There are two clauses in the reservation of the water right from which the intentions of the parties to the deed as to the amount of water reserved may be gathered. It is first stated that the grantors reserve "the right to take and use the water as now taken and used by the parties of the first part." Then follows the reservation of the right to maintain "proper flumes, pipes or conduits necessary to conduct and lead onto the lands of the parties of the first part the amount of water now appropriated and used by said parties of the first part that are accustomed to flow on, upon and across the lands hereby conveyed."
In both of these clauses the word "used" is employed; and for this court to hold, as plaintiff alleged in his complaint, that the amount of water so reserved was the total flow of Marshall creek, irrespective of whether that quantity was put to a beneficial use or not, would be to put a very extravagant construction upon the deed.
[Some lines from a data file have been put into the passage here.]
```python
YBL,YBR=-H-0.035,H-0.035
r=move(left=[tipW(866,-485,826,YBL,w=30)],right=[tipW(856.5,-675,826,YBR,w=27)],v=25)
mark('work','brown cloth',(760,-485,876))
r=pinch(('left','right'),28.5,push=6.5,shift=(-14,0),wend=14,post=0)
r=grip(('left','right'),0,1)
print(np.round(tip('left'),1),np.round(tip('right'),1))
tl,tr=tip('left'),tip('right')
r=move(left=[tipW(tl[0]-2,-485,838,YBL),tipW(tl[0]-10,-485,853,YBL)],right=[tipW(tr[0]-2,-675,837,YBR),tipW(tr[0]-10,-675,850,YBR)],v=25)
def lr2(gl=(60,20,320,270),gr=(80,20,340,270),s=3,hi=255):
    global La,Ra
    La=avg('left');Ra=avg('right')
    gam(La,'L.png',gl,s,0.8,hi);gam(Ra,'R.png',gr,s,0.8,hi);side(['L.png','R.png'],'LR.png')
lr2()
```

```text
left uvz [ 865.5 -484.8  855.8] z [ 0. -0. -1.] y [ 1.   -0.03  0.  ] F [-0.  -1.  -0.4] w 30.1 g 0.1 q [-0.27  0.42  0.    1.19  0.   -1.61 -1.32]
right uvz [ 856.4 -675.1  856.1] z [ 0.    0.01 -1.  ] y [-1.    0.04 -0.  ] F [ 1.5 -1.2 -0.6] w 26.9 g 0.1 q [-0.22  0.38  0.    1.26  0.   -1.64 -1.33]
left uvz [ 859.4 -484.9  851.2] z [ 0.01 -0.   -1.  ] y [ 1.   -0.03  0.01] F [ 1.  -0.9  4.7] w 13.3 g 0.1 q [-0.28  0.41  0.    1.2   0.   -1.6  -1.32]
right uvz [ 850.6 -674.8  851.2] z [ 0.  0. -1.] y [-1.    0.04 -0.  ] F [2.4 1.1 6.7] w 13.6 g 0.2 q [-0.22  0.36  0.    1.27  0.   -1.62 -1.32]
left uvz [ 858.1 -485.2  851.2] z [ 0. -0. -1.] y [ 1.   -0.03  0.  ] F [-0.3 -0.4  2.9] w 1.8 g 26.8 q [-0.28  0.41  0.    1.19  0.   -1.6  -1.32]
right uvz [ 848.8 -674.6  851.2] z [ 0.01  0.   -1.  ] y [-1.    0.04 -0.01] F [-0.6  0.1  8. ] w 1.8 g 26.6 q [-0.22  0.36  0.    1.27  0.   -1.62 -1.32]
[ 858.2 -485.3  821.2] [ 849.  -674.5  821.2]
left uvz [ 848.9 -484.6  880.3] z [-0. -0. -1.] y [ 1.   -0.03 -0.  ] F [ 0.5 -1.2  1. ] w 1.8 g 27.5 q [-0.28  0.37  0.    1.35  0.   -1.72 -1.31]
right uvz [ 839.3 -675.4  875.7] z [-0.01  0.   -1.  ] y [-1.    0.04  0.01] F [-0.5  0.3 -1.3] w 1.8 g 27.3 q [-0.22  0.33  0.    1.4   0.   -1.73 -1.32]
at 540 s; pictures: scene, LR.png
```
The same observation will apply, though with somewhat less force, to the construction at present contended for by plaintiff, namely, that the amount of water reserved was the quantity accustomed to flow through his flume, for it might be that more was accustomed to flow through it than was used by him. Such a construction would ignore the presence of the word "used." We think that the words "taken and used," and "appropriated and used," found in the two clauses of the reservation above quoted, may well be given the ordinary legal meaning of the word "appropriated" as used in connection with the acquisition of water rights. The authorities hold that an appropriator's rights are measured, not by the capacity of his conduit, nor by the amount taken from the stream, but by the amount actually applied to a beneficial use. (Senior v. Anderson, 115 Cal. 496, [47 P. 454].) We are therefore of opinion that the court correctly construed the reservation in the deed by limiting the plaintiff's rights (in the absence of evidence of the exact amount of water used by him at the time of the conveyance) to about the amount of water presumably so used; and we think that he cannot be heard to complain of such construction, especially as the court was quite liberal in computing the amount of water on this basis. *Page 507
It may further be said on this point that the conduct of the plaintiff and the predecessors in interest of the respondents is inconsistent with the claim of plaintiff as set up in the complaint, for the evidence shows that Pierce, the grantee of plaintiff under the deed in question, shortly after its execution took water from the creek through a three-inch pipe from a point above the intake of plaintiff's flume, and no claim was at that time made by plaintiff that he had reserved all the water of the creek.
The order is affirmed.
Hall, J., and Cooper, P. J., concurred.
A petition to have the cause heard in the supreme court, after judgment in the district court of appeal, was denied by the supreme court on January 9, 1911.